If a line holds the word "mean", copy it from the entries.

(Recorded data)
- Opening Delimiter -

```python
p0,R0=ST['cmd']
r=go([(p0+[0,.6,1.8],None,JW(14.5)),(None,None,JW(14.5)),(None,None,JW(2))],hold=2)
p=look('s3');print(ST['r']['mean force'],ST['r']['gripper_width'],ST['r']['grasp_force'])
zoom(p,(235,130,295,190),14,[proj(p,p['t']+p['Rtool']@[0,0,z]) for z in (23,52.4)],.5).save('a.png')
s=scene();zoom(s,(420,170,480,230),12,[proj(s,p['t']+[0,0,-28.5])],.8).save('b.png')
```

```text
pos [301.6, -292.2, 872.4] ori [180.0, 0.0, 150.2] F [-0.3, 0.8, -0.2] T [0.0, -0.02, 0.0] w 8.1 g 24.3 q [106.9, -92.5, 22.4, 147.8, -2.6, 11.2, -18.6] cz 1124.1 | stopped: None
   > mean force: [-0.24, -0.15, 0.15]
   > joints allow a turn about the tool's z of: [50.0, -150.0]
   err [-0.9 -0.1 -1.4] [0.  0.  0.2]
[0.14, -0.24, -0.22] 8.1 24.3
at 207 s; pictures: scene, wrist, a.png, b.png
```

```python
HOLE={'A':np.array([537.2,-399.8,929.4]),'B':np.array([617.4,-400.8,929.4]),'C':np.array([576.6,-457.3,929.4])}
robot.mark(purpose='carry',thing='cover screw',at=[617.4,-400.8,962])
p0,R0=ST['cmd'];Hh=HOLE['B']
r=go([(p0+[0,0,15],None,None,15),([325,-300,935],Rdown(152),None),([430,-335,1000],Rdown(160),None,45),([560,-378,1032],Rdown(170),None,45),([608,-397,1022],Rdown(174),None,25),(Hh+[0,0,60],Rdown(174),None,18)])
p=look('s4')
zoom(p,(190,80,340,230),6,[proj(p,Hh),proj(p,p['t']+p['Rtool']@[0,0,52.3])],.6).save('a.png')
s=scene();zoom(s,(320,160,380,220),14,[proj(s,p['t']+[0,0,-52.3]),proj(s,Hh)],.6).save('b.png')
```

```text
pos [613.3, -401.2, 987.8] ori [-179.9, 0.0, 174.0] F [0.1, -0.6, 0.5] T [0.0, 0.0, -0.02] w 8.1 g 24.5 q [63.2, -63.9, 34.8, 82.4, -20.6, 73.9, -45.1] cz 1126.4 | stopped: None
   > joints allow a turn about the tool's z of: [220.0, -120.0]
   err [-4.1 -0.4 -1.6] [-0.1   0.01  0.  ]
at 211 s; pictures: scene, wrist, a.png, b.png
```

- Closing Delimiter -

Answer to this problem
p=look('s3');print(ST['r']['mean force'],ST['r']['gripper_width'],ST['r']['grasp_force'])
   > mean force: [-0.24, -0.15, 0.15]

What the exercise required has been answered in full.